Johann Berthelsen
(1883 - 1972)
Winter: Wall Street & Trinity Church
Oil on panel
10 x 8 inches
Framed dimensions:
14 x 12 inches
Signed
BIOGRAPHY - Johann Berthelsen (1883 - 1972)

Johann Henrik Carl Berthelsen was born in Copenhagen on July 25, 1883. He emigrated with his parents to America at the age of seven. An immigration listing reports his arrival in the United States on September 6, 1890, at the age of seven (not 1889, as has been previously recorded). When he was eighteen years old, Berthelsen entered the Chicago Music College with a full scholarship to study voice. He remained there for four years, graduating in 1905 as a fully trained baritone. After graduation, Berthelsen joined a light opera company and began touring throughout the United States and Canada. He spent five years in the limelight of the theater until 1910, when he returned to his alma mater to join the faculty as a voice instructor. Berthelsen would remain in this position until 1913.
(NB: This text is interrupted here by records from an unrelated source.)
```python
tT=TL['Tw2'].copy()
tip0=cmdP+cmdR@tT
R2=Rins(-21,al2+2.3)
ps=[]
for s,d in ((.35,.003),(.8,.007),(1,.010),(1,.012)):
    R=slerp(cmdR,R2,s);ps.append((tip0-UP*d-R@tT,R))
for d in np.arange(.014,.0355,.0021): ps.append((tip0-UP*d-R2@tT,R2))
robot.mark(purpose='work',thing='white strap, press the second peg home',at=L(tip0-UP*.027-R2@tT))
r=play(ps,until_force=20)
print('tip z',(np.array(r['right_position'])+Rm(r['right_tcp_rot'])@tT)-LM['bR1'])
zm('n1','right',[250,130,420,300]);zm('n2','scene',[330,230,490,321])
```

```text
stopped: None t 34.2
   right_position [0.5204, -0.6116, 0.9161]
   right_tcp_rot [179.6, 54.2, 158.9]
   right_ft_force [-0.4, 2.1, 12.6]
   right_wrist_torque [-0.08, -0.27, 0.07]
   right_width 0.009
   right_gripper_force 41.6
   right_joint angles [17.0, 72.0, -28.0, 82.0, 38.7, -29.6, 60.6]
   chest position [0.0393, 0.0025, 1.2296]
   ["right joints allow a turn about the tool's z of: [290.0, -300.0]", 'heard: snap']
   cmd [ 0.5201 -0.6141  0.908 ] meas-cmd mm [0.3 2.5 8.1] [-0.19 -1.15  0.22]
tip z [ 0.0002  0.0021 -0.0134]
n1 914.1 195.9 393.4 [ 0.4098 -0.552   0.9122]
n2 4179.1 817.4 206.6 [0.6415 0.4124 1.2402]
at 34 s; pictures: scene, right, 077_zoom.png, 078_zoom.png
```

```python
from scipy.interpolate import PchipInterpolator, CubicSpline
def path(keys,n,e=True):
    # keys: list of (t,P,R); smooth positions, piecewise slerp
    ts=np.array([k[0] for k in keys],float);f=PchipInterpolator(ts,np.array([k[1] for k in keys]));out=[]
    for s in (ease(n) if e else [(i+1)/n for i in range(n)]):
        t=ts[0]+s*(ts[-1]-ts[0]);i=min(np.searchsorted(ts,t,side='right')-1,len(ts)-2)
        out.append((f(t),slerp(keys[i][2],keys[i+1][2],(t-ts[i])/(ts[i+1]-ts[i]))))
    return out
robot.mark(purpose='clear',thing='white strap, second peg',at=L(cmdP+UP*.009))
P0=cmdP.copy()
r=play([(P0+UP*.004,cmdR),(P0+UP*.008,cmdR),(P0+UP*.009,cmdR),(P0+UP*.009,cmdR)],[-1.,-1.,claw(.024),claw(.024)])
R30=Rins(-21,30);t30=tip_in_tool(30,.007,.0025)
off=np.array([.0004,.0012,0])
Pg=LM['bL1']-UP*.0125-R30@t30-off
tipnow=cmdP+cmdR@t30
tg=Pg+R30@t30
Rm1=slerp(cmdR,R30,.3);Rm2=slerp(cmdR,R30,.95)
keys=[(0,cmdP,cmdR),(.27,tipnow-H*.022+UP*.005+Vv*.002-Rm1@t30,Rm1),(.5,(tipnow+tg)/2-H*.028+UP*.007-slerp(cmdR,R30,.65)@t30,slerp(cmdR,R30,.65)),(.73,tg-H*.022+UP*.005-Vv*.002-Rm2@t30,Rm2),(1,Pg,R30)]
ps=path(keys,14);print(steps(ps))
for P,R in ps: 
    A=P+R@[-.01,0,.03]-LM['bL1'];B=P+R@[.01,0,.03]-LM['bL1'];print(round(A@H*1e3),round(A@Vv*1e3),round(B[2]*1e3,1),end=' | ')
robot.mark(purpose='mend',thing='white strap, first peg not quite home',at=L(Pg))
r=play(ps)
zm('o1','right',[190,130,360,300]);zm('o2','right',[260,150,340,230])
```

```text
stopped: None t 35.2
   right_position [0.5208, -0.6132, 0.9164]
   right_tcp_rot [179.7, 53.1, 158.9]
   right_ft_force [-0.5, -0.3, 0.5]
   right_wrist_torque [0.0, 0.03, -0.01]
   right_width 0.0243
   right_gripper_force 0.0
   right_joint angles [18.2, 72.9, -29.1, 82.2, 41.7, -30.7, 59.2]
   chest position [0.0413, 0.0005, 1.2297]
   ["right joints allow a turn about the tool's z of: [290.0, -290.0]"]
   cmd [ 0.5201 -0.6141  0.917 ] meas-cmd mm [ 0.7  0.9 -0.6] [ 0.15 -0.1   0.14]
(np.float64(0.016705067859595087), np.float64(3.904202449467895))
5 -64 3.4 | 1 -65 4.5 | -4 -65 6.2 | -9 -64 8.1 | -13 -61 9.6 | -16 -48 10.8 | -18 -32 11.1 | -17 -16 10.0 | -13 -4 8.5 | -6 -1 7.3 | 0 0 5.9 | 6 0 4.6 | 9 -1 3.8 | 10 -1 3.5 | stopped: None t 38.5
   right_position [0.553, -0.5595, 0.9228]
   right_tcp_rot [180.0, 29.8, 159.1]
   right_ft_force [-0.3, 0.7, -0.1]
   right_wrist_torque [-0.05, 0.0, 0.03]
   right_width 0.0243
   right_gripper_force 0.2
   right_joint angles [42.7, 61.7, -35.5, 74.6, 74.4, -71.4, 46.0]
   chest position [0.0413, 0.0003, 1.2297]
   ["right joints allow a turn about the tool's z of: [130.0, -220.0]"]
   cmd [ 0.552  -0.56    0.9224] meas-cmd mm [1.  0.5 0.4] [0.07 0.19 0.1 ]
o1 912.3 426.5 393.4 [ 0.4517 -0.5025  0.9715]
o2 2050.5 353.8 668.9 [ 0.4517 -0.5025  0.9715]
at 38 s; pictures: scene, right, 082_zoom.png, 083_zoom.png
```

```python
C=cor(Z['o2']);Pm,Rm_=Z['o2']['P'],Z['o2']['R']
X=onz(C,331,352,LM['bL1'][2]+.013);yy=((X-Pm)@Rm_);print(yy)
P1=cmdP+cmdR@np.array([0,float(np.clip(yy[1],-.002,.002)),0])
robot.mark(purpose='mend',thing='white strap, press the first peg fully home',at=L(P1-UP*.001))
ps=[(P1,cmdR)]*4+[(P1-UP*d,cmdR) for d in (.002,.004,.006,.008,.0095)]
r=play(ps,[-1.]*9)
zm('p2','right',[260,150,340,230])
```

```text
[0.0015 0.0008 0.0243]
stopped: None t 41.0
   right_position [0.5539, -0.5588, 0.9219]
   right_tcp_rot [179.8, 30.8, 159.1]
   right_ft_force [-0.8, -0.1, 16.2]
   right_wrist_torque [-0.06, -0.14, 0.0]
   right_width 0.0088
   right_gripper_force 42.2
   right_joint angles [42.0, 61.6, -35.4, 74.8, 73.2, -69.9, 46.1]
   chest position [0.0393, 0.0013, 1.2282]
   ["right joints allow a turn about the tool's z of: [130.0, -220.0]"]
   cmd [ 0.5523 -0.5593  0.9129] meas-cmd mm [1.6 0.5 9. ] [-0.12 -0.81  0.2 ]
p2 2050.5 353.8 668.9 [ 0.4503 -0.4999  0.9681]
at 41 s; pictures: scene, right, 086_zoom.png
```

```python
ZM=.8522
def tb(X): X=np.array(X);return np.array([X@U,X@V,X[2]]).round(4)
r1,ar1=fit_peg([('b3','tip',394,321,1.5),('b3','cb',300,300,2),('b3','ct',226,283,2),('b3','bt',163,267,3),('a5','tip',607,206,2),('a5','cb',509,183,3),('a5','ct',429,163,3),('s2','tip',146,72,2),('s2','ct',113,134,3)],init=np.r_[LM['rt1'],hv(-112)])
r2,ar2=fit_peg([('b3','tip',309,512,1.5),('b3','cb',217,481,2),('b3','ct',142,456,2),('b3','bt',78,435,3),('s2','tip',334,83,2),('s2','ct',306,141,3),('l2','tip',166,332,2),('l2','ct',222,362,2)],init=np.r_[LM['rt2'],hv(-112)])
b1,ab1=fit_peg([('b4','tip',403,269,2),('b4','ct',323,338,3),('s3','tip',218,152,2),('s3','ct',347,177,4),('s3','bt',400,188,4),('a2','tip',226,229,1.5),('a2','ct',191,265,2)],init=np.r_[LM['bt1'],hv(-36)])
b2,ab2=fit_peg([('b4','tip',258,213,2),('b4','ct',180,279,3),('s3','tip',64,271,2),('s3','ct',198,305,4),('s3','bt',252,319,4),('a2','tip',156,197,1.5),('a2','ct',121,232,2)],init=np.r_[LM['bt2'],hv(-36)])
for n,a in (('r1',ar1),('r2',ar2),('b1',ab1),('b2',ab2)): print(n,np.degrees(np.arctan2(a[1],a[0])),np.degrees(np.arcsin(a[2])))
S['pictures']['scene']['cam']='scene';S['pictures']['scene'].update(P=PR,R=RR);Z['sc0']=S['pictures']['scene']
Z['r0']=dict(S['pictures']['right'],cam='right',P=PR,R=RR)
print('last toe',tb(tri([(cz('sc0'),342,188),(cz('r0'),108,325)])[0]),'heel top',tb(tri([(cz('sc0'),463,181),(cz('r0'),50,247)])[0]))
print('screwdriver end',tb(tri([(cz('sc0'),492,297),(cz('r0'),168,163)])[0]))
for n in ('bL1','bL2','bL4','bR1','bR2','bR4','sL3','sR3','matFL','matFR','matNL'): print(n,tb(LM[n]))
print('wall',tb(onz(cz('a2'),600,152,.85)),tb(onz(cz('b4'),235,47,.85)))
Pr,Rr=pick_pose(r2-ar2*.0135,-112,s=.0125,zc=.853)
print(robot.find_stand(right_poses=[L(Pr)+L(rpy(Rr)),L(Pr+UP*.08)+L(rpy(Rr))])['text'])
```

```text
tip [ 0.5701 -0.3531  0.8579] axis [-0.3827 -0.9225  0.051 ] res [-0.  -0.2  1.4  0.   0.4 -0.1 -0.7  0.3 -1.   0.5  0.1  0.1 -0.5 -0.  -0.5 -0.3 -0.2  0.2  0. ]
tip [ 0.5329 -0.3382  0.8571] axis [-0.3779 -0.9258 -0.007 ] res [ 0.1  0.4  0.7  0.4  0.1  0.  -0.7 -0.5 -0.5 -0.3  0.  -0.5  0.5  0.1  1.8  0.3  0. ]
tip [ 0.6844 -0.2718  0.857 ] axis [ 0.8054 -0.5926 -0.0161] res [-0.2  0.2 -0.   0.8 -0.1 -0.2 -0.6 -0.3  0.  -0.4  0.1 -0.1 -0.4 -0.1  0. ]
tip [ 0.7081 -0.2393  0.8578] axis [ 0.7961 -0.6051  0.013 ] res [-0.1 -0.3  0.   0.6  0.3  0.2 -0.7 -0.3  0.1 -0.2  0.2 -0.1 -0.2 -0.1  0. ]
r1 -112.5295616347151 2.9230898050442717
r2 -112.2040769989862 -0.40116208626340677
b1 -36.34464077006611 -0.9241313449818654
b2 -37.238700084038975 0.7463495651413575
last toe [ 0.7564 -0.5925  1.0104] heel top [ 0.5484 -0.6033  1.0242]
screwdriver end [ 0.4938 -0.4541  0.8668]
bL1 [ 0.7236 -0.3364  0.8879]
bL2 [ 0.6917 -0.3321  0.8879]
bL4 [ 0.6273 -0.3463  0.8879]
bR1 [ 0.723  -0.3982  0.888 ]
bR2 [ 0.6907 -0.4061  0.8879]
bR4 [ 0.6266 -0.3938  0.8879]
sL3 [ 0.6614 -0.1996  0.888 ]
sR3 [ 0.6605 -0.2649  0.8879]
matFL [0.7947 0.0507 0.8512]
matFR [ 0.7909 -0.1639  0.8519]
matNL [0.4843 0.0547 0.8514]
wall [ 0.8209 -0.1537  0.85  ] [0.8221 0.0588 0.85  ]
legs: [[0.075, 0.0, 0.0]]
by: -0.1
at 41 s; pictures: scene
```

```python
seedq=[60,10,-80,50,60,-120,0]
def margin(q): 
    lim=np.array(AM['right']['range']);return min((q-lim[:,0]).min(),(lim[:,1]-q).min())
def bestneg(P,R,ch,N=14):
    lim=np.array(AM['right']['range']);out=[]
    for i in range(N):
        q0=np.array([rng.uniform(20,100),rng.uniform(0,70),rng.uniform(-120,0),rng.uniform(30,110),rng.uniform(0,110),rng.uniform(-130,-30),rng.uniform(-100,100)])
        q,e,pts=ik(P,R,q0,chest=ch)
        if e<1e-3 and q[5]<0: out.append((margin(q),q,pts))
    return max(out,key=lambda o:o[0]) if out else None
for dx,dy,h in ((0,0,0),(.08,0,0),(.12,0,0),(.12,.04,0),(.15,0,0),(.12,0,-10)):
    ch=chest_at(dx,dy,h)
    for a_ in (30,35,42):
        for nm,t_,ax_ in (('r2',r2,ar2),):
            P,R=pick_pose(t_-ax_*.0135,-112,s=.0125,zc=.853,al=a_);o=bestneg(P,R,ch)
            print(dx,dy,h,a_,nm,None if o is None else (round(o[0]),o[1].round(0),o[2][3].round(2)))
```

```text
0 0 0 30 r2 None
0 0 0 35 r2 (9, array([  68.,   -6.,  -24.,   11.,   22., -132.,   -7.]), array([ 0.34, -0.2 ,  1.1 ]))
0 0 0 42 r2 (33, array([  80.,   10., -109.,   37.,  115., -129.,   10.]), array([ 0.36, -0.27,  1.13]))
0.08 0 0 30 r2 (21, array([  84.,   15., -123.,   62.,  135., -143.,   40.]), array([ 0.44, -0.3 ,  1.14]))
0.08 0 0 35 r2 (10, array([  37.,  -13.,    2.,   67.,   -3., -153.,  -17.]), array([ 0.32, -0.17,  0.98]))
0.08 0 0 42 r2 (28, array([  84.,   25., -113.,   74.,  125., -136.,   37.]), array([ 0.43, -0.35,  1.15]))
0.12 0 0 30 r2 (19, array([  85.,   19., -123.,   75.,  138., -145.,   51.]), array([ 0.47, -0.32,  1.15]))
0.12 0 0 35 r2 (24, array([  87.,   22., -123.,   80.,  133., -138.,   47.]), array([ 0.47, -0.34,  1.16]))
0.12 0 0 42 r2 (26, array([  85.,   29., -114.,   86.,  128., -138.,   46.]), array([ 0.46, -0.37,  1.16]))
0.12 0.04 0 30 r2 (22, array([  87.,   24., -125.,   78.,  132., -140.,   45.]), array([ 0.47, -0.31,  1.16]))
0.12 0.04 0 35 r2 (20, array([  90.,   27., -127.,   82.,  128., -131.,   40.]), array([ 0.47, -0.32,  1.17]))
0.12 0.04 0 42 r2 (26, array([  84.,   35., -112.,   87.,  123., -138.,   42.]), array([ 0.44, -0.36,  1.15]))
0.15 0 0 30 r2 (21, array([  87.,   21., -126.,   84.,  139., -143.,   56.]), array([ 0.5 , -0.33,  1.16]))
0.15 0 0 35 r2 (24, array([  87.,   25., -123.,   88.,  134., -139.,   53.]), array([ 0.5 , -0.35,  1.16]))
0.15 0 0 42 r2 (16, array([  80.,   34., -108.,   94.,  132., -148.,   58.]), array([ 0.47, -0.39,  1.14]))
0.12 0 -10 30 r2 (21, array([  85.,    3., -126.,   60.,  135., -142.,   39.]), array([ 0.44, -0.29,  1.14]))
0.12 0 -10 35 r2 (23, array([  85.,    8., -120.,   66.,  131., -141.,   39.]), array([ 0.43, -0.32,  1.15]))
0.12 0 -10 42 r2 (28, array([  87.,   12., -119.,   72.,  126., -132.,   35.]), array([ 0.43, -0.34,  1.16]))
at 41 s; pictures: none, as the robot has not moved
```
The teaching position at the Chicago Music College allowed Berthelsen to pursue his interests in the visual arts. Art historian Leland G. Howard noted that it was during this time that Berthelsen came into contact with the Norwegian painter Svend Rasmussen Svendsen (1864-1945), who had immigrated to Chicago in 1881 and established a well-respected career.[i] It was through Svendsen that Berthelsen may have been introduced to painting. He relocated to Indianapolis in 1913 to accept a position as the head of the voice department at the Indianapolis Conservatory of Music. There, he began training under the Indiana-born artist Wayman Elbridge Adams (1883-1859), a portraitist who had just returned to Indiana after several years of study in Italy and Spain. In later years, Adams would paint at least three portraits of Berthelsen.[ii]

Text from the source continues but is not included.